With "the loudness wars" still dominating the mastering techniques of many popular recordings, installers may want to check out these releases vinyl versions as they may feature less compression than CDs. The differences in mastering will produce a more dynamic listening experience.


The British mastering engineer Ian Shepherd made a comparison of the mastering differences on the new Red Hot Chili Peppers’ album I’m with you and found the CD produced a smaller dynamic range than the vinyl version.

Within the recording community, and to a lesser extent the audiophile community, the “loudness wars” have been a prime topic of conversation for a number of years.

Summing up these respective communities thoughts on the hyper amounts of compression prevalent on today’s popular recordings, audiophiles claim the loudness wars are robbing the public of experiencing the full potential of recorded music. Meanwhile, the recording community has tried to distance itself from the practice by saying it has no choice in how music is mixed and mastered, because it’s the record labels that are calling the shots.

A recent blog by the British mastering engineer Ian Shepherd, owner of Mastering Media, says that with the release of the latest Red Hot Chili Peppers’ (RHCP) album the music industry may be handling the format of vinyl differently than the more popular CD format.

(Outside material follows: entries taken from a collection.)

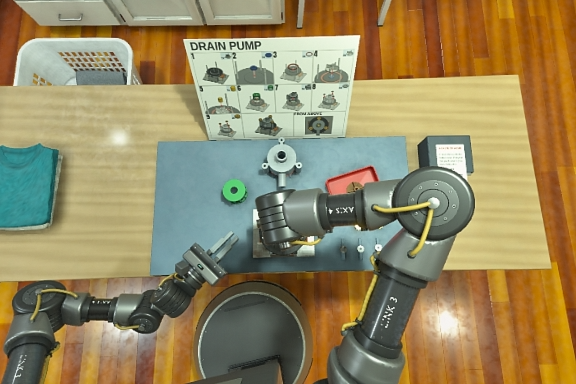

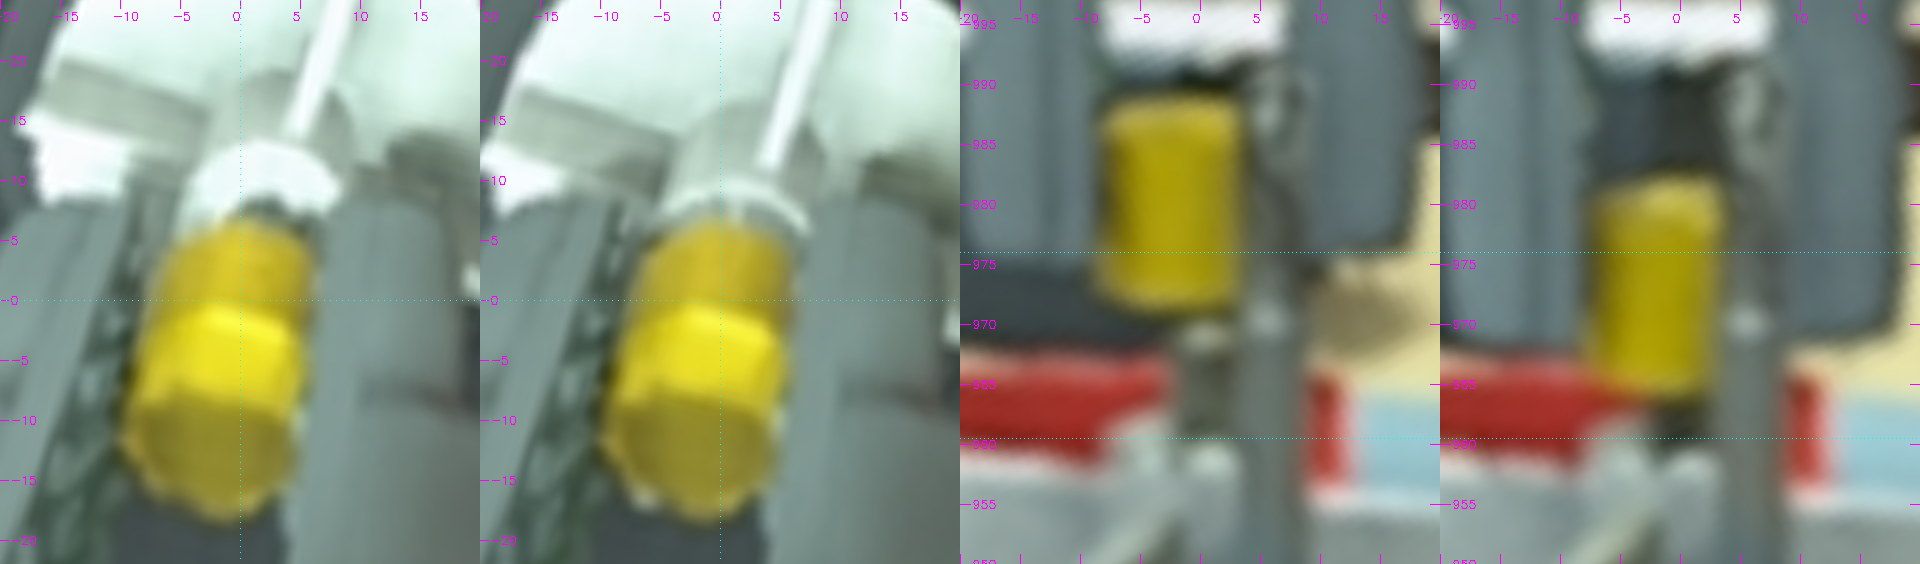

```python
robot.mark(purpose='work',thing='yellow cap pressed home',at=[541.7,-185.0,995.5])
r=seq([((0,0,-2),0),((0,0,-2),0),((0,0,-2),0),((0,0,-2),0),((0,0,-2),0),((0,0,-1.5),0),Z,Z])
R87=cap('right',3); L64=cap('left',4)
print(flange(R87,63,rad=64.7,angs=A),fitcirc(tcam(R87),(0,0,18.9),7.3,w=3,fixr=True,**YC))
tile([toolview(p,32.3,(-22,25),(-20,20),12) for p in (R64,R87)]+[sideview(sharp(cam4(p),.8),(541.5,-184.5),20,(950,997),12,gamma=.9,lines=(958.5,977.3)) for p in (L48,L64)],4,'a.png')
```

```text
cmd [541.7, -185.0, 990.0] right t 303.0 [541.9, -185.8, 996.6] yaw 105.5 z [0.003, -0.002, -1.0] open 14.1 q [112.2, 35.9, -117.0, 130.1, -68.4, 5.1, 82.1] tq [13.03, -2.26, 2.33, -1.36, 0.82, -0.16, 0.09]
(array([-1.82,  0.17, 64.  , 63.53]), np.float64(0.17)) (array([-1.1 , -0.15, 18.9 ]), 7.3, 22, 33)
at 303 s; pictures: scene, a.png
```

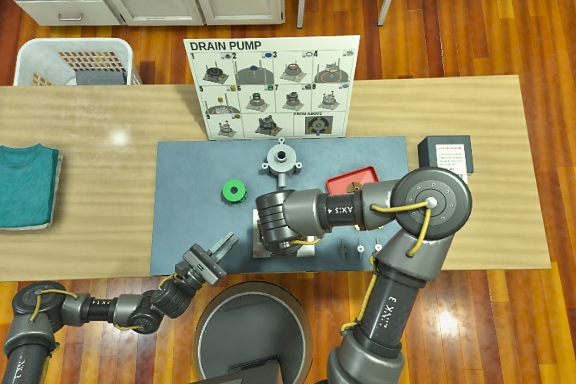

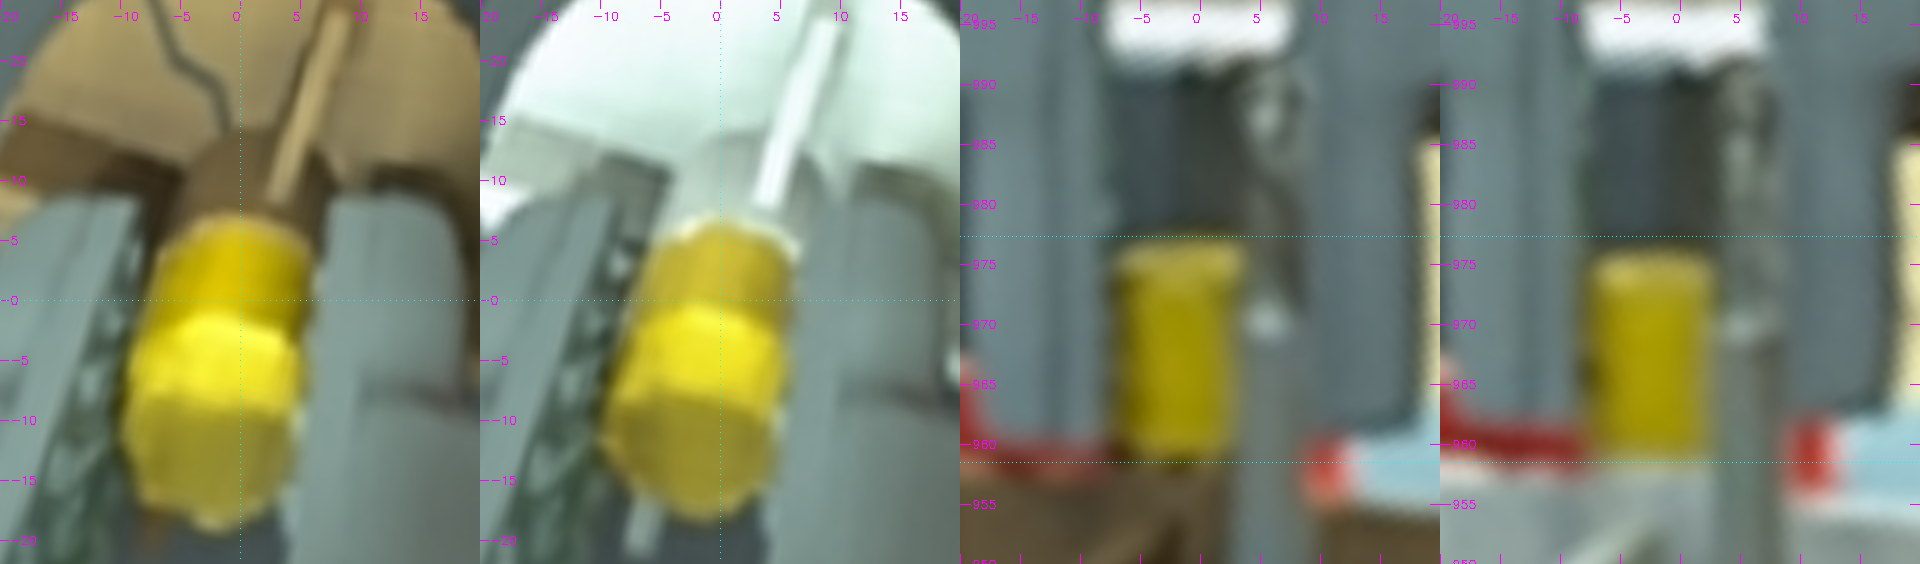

According to Shepherd, who posted his comparative analysis of the song "Monarchy of Roses" from the RHCP’s I’m with You album using a clip from the track taken from the vinyl and CD releases as the basis of his opinion, it’s the mastering process and not the format that’s to blame for the loudness wars controversy.

Shepherd points out the Chili Peppers and their producer Rick Rubin were early loudness war offenders, and he also suggests as a conspiracy theory that perhaps the vinyl version, which was released a few months after the CD’s release, was mastered with more dynamic range to quiet critics who complained the album was too compressed.

This isn’t the first time the veteran engineer has spoken out against the practice of squashing down popular recordings. A few years ago Shepherd made waves with his criticism of Metallica’s Death Magnetic album by pointing out that the Guitar Hero version of the record actually sounded better than the CD version because it was mastered with less compression.

You may be asking, what does mastering have to do with selling and installing electronics systems? What this means is that electronics professionals may want to think about their choice of content before blindly throwing on a demonstration CD for a client. A CD that’s been mastered with a lot of compression won’t sound good on a revealing system, and that mastering will prevent someone from experiencing the thump of a kick drum or the impact of a double bass solo. Put more simply, tons of mastering compression basically defeats the entire purpose of demoing a system. Installers willing to install a turntable into their demo systems however may be able to accomplish the goal of impressing their clients with a piece of music, albeit on vinyl.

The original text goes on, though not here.